Disgraced Olympics Breakdancer Accused of Manipulating Selection Process

Could the 2024 Paris Olympic Games have been any weirder?

First, the opening ceremonies, long known for artistry and pageantry, shocked the world with what many saw as a grotesque mockery of the famous Da Vinci painting The Last Supper, which depicted Jesus’ final meal with his 12 apostles before his crucifixion. The Olympics hired a rogues’ gallery of what appeared to be overgrown “theater kids” who cavorted in sexualized ways in bizarre makeup and scanty clothing. 

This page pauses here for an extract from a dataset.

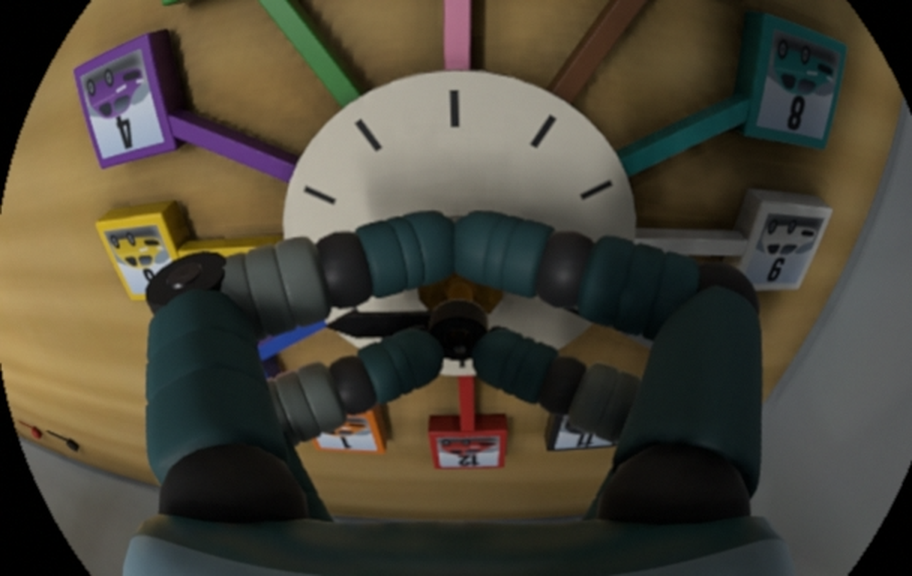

Then the world watched as a male boxer from Algeria, Imane Khelif, punched his female opponent Angela Carini so hard she burst into tears and forfeited the match 46 seconds in. What, you say? That’s right. Despite indignant and angry accusations of “transphobia” from the Olympics and many on the left, Imane Khelif has XY chromosomes, confirming that he is a male despite being allowed to compete in women’s boxing.

Now comes Australian breakdancer Rachael “Raygun” Gunn, who stunned the world with a display of, well, it was not athletic virtuosity. The 36-year-old performed a breakdancing routine that struck most viewers as an amateurish, unskilled bit of writhing. Indeed, anyone who was alive during the 1980s can easily recall young children with more skilled moves than what Raygun displayed in Paris. 

Now angry fans are launching an online petition accusing the competitor and her husband of rigging the process by which finalists are selected for Olympic competition. They accuse her of creating her own fake “governing body” for the breakdancing sport in her native Australia. The accusers say Gunn won her own qualifying contest that she set up herself with her husband’s help, and that his presence as the coach for the Olympics’ breakdancing team was a conflict of interest. 

But it’s next to impossible to figure out what’s true and what’s fiction. Many media outlets are claiming the accusations against Gunn are not true, but they are basing it on reports from media outlets known to have a pronounced leftwing bias, such as Vox. Such outlets frequently defend what most people find indefensible if the conduct is performed by a member of a favored “oppressed minority.”

Newsweek is one outlet that relied on Vox’s reporting, and has made up its mind that Gunn did nothing wrong, signing off its article by asking rhetorically if Gunn “manipulated her way” into the games? Its answer? “Absolutely not.”